Presented as a sequence of letters, the work follows the responses of friends and relatives when a woman at her country home sustains a spinal injury and must remain flat for a long recovery. Correspondence records medical opinions, practical arrangements for nursing and household care, visitors and neighborhood support, and small domestic consolations such as reading aloud, recorded music, and an adapted form of solitaire. Through exchanges of news, requests, and observations, the letters map family connections and local characters while illustrating how community, resourcefulness, and affectionate concern reshape daily life during enforced convalescence.

XXXI
Verena Raby to Richard Haven

My Dear Richard,—This is my first letter in my own hand and it must be short. I am very grateful to you. Would not that be a nice epitaph—“He never disappointed”? Well, it is true of you.

Your idea of the short poems is perfect and I have already learned some.
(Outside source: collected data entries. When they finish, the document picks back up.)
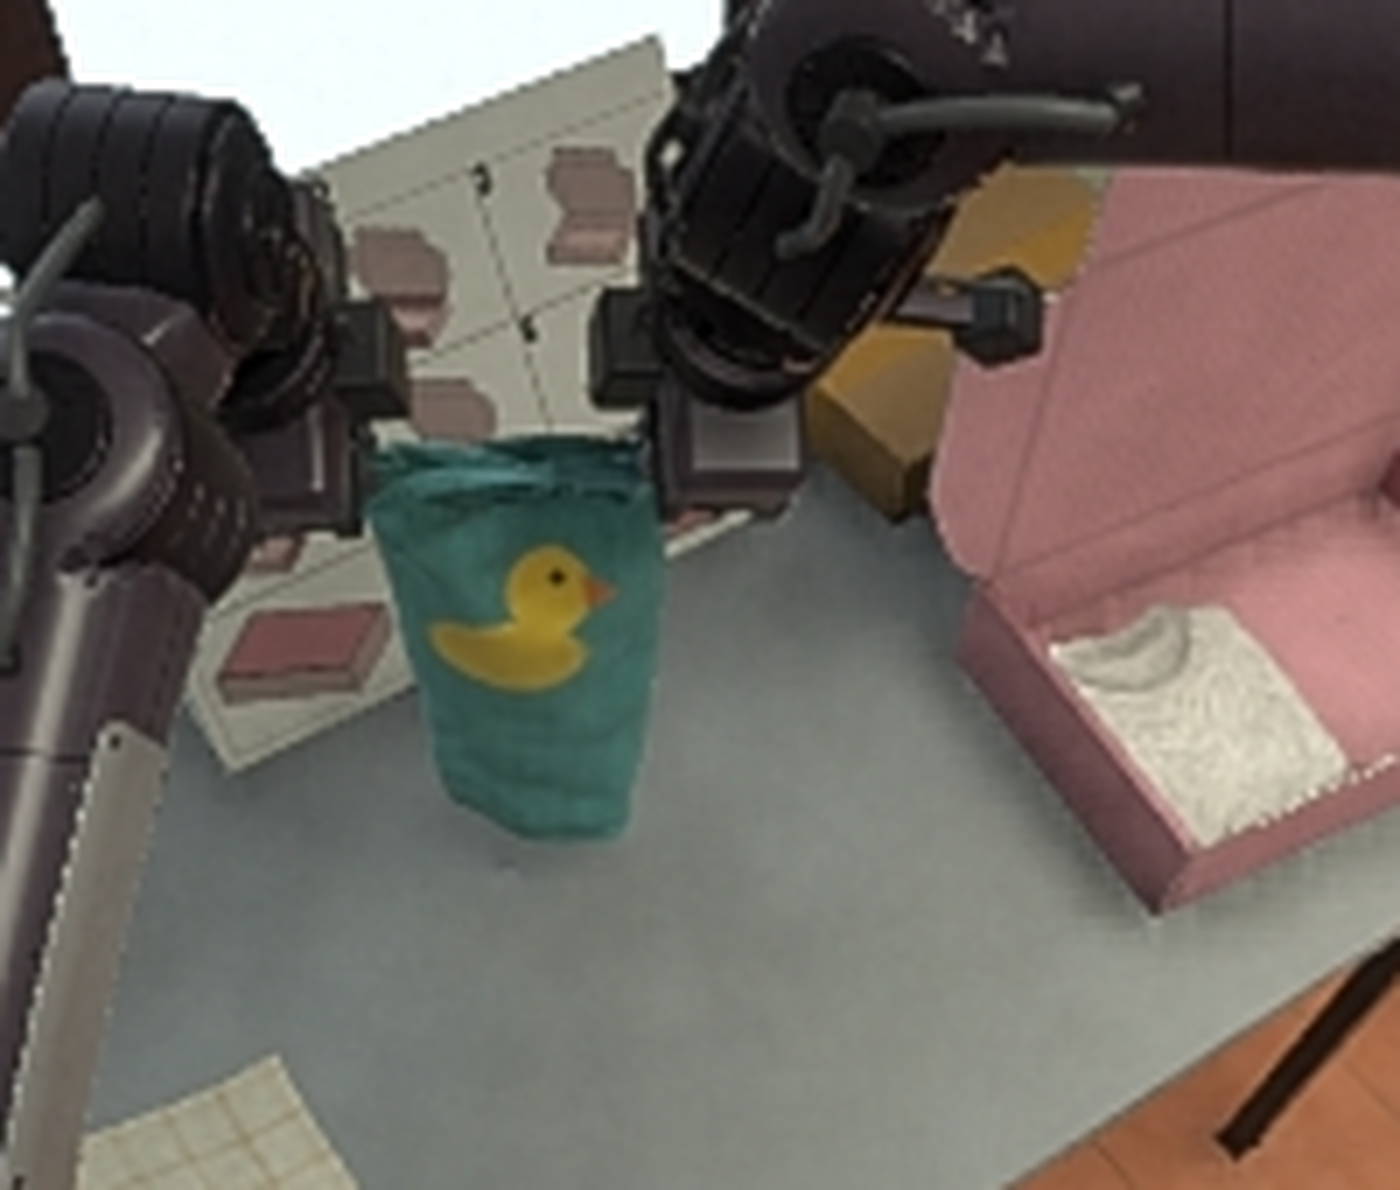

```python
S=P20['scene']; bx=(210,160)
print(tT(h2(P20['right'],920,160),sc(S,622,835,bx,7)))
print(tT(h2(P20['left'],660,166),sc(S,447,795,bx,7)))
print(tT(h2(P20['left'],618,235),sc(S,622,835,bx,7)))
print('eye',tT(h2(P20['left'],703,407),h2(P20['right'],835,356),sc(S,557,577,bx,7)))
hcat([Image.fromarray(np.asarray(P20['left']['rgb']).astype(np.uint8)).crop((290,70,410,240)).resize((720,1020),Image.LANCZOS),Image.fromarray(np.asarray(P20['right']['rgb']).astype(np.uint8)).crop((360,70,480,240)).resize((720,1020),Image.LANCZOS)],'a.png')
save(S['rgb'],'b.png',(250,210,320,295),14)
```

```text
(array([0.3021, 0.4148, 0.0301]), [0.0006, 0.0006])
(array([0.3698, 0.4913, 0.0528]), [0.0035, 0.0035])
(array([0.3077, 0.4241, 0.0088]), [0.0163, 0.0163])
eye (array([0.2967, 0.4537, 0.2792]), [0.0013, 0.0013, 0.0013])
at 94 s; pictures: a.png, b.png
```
Nesta is excellent company, but I fear she is giving me more time than it is fair to take. Every now and then, when she is apparently looking at me, I can see that her glance is really fixed on her children, many miles off. The far-away nursery look.

It is almost worth being ill to discover how kind people can be. If it is true (and of course it is) that to give pleasure to others is the greatest happiness, then I can comfort myself, as I lie here apparently useless, that I have my uses after all, since I am the cause of that happiness in so many of my friends.—Yours,

V.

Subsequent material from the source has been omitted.